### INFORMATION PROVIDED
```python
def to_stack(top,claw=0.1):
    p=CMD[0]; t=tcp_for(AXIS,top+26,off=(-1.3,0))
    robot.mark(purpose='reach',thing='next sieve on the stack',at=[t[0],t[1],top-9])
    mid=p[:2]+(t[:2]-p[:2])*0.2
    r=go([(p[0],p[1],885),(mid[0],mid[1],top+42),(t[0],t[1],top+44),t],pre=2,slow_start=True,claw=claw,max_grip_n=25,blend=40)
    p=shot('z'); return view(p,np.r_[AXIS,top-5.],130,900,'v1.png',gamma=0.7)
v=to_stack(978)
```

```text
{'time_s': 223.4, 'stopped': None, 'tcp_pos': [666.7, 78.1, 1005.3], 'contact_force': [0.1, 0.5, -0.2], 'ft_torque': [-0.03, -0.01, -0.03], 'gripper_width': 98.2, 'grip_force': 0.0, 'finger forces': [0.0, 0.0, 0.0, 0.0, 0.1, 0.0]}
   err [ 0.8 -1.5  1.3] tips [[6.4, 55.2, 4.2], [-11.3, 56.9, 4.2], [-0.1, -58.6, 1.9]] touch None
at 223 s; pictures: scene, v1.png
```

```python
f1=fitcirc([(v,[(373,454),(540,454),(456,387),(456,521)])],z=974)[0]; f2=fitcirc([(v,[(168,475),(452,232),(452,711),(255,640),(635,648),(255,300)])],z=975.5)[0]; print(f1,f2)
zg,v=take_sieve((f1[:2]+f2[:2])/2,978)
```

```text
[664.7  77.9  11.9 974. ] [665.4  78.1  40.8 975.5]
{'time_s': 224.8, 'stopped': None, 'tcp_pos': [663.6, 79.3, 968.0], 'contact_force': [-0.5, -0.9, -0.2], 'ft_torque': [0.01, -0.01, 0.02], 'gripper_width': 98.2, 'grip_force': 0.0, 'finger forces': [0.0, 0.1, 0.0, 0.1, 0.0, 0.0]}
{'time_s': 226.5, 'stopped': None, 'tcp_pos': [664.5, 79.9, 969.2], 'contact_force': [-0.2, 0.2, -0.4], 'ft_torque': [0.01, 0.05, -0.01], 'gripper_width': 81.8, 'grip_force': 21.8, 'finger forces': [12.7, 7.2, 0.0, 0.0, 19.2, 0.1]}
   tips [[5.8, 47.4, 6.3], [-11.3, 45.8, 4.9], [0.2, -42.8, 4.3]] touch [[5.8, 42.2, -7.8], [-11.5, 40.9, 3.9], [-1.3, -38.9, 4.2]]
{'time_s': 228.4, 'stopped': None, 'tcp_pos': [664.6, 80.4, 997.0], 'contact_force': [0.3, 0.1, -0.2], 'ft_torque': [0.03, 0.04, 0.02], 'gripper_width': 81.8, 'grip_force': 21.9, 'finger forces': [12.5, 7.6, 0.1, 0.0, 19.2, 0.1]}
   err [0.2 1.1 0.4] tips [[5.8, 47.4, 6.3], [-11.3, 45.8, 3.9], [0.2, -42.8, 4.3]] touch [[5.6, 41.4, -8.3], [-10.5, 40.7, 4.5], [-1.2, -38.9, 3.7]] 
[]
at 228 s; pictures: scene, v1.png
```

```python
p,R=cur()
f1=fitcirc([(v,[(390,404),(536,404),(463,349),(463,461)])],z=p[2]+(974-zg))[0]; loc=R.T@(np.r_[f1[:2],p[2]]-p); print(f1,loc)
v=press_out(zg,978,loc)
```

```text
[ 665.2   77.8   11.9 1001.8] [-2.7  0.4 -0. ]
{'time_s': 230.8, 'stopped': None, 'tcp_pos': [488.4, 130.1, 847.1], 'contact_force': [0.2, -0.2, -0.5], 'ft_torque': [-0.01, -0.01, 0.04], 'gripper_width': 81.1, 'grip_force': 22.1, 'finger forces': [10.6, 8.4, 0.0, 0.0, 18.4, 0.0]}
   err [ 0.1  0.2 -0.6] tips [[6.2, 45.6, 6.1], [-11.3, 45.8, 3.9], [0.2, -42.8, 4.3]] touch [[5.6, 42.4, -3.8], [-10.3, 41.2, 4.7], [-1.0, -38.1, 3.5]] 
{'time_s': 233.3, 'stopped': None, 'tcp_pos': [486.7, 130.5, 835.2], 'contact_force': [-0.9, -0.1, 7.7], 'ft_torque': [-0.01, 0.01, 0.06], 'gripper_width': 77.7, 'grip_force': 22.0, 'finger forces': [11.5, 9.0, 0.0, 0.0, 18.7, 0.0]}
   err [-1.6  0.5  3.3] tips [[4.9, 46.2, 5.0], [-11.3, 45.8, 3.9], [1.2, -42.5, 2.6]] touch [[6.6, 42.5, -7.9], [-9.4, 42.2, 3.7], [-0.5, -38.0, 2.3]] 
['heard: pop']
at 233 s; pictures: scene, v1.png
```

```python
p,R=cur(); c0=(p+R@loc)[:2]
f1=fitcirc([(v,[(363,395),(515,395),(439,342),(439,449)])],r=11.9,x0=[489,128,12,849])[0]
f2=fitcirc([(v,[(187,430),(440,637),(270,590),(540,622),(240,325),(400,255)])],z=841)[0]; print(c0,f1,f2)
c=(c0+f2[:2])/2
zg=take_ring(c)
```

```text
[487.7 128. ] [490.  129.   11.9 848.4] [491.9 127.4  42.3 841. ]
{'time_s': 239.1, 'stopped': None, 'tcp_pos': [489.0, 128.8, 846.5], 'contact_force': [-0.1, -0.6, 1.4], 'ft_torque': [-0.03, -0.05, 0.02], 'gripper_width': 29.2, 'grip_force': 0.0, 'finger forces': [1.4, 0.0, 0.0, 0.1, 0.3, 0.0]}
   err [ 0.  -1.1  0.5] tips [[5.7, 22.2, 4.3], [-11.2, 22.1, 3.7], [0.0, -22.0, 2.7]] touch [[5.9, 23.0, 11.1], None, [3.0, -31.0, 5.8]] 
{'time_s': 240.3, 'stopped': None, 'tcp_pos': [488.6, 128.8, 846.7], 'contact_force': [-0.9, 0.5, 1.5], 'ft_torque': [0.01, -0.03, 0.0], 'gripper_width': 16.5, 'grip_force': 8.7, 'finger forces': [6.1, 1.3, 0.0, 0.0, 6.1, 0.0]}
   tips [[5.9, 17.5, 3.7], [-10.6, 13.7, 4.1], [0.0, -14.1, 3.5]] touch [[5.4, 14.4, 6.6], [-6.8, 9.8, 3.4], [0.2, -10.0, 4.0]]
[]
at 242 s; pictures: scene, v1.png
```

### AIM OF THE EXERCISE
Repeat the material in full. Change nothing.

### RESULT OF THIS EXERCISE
```python
def to_stack(top,claw=0.1):
    p=CMD[0]; t=tcp_for(AXIS,top+26,off=(-1.3,0))
    robot.mark(purpose='reach',thing='next sieve on the stack',at=[t[0],t[1],top-9])
    mid=p[:2]+(t[:2]-p[:2])*0.2
    r=go([(p[0],p[1],885),(mid[0],mid[1],top+42),(t[0],t[1],top+44),t],pre=2,slow_start=True,claw=claw,max_grip_n=25,blend=40)
    p=shot('z'); return view(p,np.r_[AXIS,top-5.],130,900,'v1.png',gamma=0.7)
v=to_stack(978)
```

```text
{'time_s': 223.4, 'stopped': None, 'tcp_pos': [666.7, 78.1, 1005.3], 'contact_force': [0.1, 0.5, -0.2], 'ft_torque': [-0.03, -0.01, -0.03], 'gripper_width': 98.2, 'grip_force': 0.0, 'finger forces': [0.0, 0.0, 0.0, 0.0, 0.1, 0.0]}
   err [ 0.8 -1.5  1.3] tips [[6.4, 55.2, 4.2], [-11.3, 56.9, 4.2], [-0.1, -58.6, 1.9]] touch None
at 223 s; pictures: scene, v1.png
```

```python
f1=fitcirc([(v,[(373,454),(540,454),(456,387),(456,521)])],z=974)[0]; f2=fitcirc([(v,[(168,475),(452,232),(452,711),(255,640),(635,648),(255,300)])],z=975.5)[0]; print(f1,f2)
zg,v=take_sieve((f1[:2]+f2[:2])/2,978)
```

```text
[664.7  77.9  11.9 974. ] [665.4  78.1  40.8 975.5]
{'time_s': 224.8, 'stopped': None, 'tcp_pos': [663.6, 79.3, 968.0], 'contact_force': [-0.5, -0.9, -0.2], 'ft_torque': [0.01, -0.01, 0.02], 'gripper_width': 98.2, 'grip_force': 0.0, 'finger forces': [0.0, 0.1, 0.0, 0.1, 0.0, 0.0]}
{'time_s': 226.5, 'stopped': None, 'tcp_pos': [664.5, 79.9, 969.2], 'contact_force': [-0.2, 0.2, -0.4], 'ft_torque': [0.01, 0.05, -0.01], 'gripper_width': 81.8, 'grip_force': 21.8, 'finger forces': [12.7, 7.2, 0.0, 0.0, 19.2, 0.1]}
   tips [[5.8, 47.4, 6.3], [-11.3, 45.8, 4.9], [0.2, -42.8, 4.3]] touch [[5.8, 42.2, -7.8], [-11.5, 40.9, 3.9], [-1.3, -38.9, 4.2]]
{'time_s': 228.4, 'stopped': None, 'tcp_pos': [664.6, 80.4, 997.0], 'contact_force': [0.3, 0.1, -0.2], 'ft_torque': [0.03, 0.04, 0.02], 'gripper_width': 81.8, 'grip_force': 21.9, 'finger forces': [12.5, 7.6, 0.1, 0.0, 19.2, 0.1]}
   err [0.2 1.1 0.4] tips [[5.8, 47.4, 6.3], [-11.3, 45.8, 3.9], [0.2, -42.8, 4.3]] touch [[5.6, 41.4, -8.3], [-10.5, 40.7, 4.5], [-1.2, -38.9, 3.7]] 
[]
at 228 s; pictures: scene, v1.png
```

```python
p,R=cur()
f1=fitcirc([(v,[(390,404),(536,404),(463,349),(463,461)])],z=p[2]+(974-zg))[0]; loc=R.T@(np.r_[f1[:2],p[2]]-p); print(f1,loc)
v=press_out(zg,978,loc)
```

```text
[ 665.2   77.8   11.9 1001.8] [-2.7  0.4 -0. ]
{'time_s': 230.8, 'stopped': None, 'tcp_pos': [488.4, 130.1, 847.1], 'contact_force': [0.2, -0.2, -0.5], 'ft_torque': [-0.01, -0.01, 0.04], 'gripper_width': 81.1, 'grip_force': 22.1, 'finger forces': [10.6, 8.4, 0.0, 0.0, 18.4, 0.0]}
   err [ 0.1  0.2 -0.6] tips [[6.2, 45.6, 6.1], [-11.3, 45.8, 3.9], [0.2, -42.8, 4.3]] touch [[5.6, 42.4, -3.8], [-10.3, 41.2, 4.7], [-1.0, -38.1, 3.5]] 
{'time_s': 233.3, 'stopped': None, 'tcp_pos': [486.7, 130.5, 835.2], 'contact_force': [-0.9, -0.1, 7.7], 'ft_torque': [-0.01, 0.01, 0.06], 'gripper_width': 77.7, 'grip_force': 22.0, 'finger forces': [11.5, 9.0, 0.0, 0.0, 18.7, 0.0]}
   err [-1.6  0.5  3.3] tips [[4.9, 46.2, 5.0], [-11.3, 45.8, 3.9], [1.2, -42.5, 2.6]] touch [[6.6, 42.5, -7.9], [-9.4, 42.2, 3.7], [-0.5, -38.0, 2.3]] 
['heard: pop']
at 233 s; pictures: scene, v1.png
```

```python
p,R=cur(); c0=(p+R@loc)[:2]
f1=fitcirc([(v,[(363,395),(515,395),(439,342),(439,449)])],r=11.9,x0=[489,128,12,849])[0]
f2=fitcirc([(v,[(187,430),(440,637),(270,590),(540,622),(240,325),(400,255)])],z=841)[0]; print(c0,f1,f2)
c=(c0+f2[:2])/2
zg=take_ring(c)
```

```text
[487.7 128. ] [490.  129.   11.9 848.4] [491.9 127.4  42.3 841. ]
{'time_s': 239.1, 'stopped': None, 'tcp_pos': [489.0, 128.8, 846.5], 'contact_force': [-0.1, -0.6, 1.4], 'ft_torque': [-0.03, -0.05, 0.02], 'gripper_width': 29.2, 'grip_force': 0.0, 'finger forces': [1.4, 0.0, 0.0, 0.1, 0.3, 0.0]}
   err [ 0.  -1.1  0.5] tips [[5.7, 22.2, 4.3], [-11.2, 22.1, 3.7], [0.0, -22.0, 2.7]] touch [[5.9, 23.0, 11.1], None, [3.0, -31.0, 5.8]] 
{'time_s': 240.3, 'stopped': None, 'tcp_pos': [488.6, 128.8, 846.7], 'contact_force': [-0.9, 0.5, 1.5], 'ft_torque': [0.01, -0.03, 0.0], 'gripper_width': 16.5, 'grip_force': 8.7, 'finger forces': [6.1, 1.3, 0.0, 0.0, 6.1, 0.0]}
   tips [[5.9, 17.5, 3.7], [-10.6, 13.7, 4.1], [0.0, -14.1, 3.5]] touch [[5.4, 14.4, 6.6], [-6.8, 9.8, 3.4], [0.2, -10.0, 4.0]]
[]
at 242 s; pictures: scene, v1.png
```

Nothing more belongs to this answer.